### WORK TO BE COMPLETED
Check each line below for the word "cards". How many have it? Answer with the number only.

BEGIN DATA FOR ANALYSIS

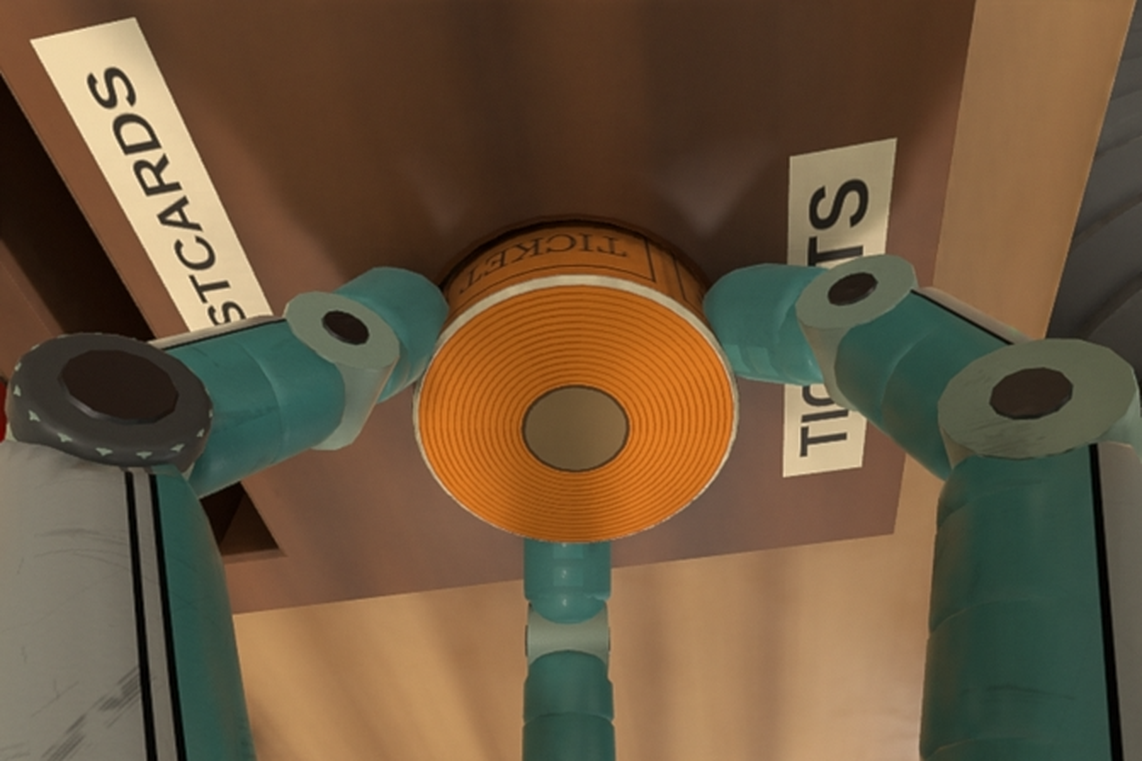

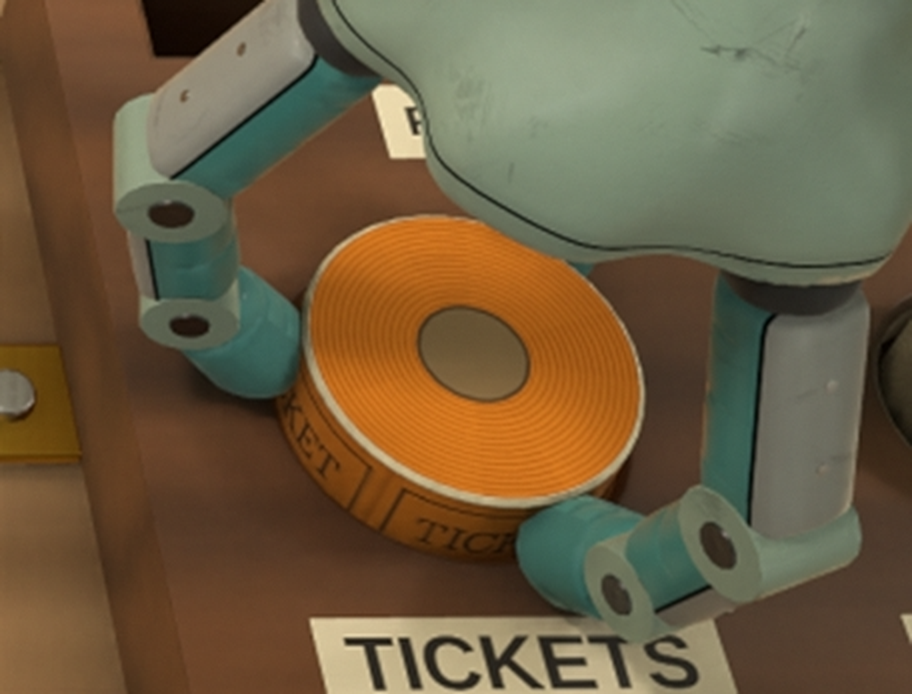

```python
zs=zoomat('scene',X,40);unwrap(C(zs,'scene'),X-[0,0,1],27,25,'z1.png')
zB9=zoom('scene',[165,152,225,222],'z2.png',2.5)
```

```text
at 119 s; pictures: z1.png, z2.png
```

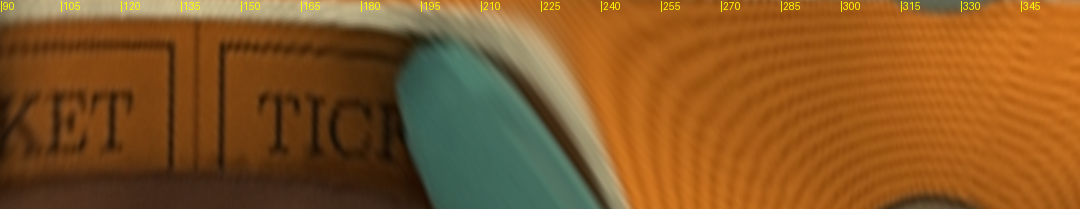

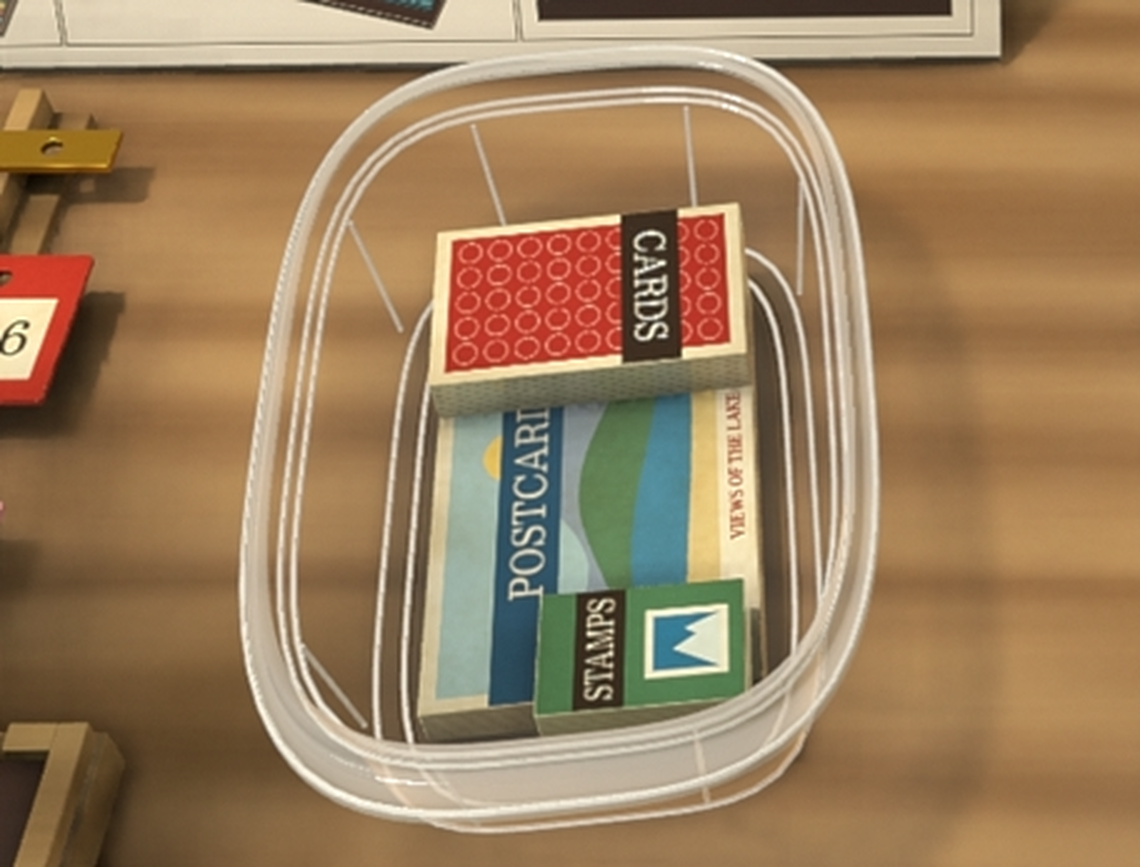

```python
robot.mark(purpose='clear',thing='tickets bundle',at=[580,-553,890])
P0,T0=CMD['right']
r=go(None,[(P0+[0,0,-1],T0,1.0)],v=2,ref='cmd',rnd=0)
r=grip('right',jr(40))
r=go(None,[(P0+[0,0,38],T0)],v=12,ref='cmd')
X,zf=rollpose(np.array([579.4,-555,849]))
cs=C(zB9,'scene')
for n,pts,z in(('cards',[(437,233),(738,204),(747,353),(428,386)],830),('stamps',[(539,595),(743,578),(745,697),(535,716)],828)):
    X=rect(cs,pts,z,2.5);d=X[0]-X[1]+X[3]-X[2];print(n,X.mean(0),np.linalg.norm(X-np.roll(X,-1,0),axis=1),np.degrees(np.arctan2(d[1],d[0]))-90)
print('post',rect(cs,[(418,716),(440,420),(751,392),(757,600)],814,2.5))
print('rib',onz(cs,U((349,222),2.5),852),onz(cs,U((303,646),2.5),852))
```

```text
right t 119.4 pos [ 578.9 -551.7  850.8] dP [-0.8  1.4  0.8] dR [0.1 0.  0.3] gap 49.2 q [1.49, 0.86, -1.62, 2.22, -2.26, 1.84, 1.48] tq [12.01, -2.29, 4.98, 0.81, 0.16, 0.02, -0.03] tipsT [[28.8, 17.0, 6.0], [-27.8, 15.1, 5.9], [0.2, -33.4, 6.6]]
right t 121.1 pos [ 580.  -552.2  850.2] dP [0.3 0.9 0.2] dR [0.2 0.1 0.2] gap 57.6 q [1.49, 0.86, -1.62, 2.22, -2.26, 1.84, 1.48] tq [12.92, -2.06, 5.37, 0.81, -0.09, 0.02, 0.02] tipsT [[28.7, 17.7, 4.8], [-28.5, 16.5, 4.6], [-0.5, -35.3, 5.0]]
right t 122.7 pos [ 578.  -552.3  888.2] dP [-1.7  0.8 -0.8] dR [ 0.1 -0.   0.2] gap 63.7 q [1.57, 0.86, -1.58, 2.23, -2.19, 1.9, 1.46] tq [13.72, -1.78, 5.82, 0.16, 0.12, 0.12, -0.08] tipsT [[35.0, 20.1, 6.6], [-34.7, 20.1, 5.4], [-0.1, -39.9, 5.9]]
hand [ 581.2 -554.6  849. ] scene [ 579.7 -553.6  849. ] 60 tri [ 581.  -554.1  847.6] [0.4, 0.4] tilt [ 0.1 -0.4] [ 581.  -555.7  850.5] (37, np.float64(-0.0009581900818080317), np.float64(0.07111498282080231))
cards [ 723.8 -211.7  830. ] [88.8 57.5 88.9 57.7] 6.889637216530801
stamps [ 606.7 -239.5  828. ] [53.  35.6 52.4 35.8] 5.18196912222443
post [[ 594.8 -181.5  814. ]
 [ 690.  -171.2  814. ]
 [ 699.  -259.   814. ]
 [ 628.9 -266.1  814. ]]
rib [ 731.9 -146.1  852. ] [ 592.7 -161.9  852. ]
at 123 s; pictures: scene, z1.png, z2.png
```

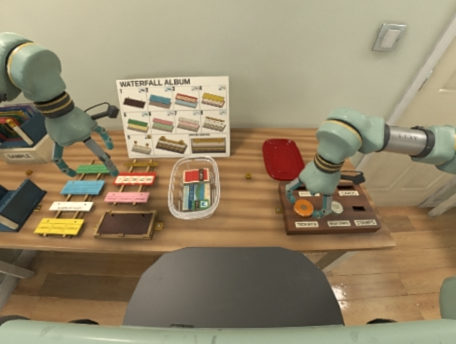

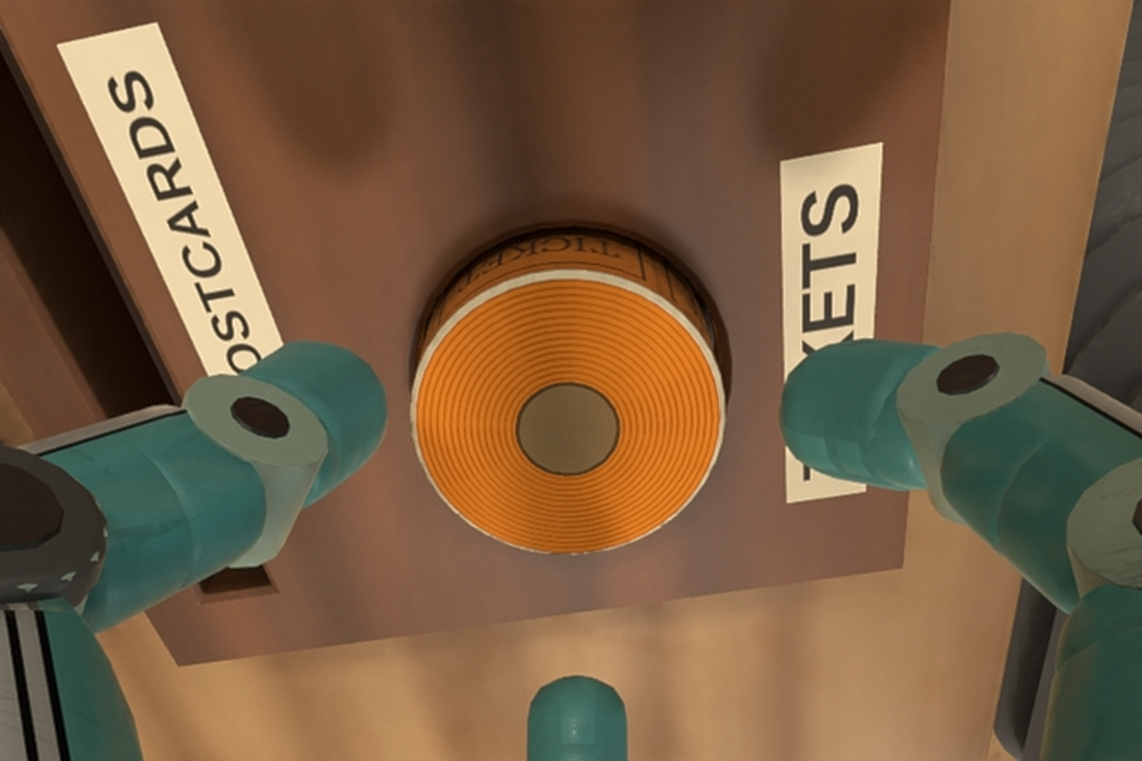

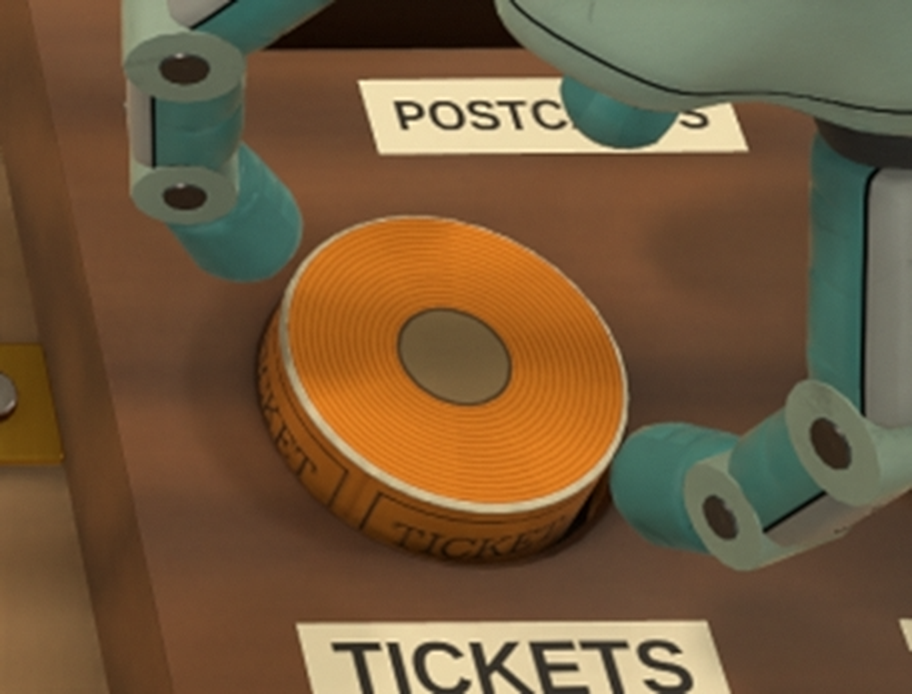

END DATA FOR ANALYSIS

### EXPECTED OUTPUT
2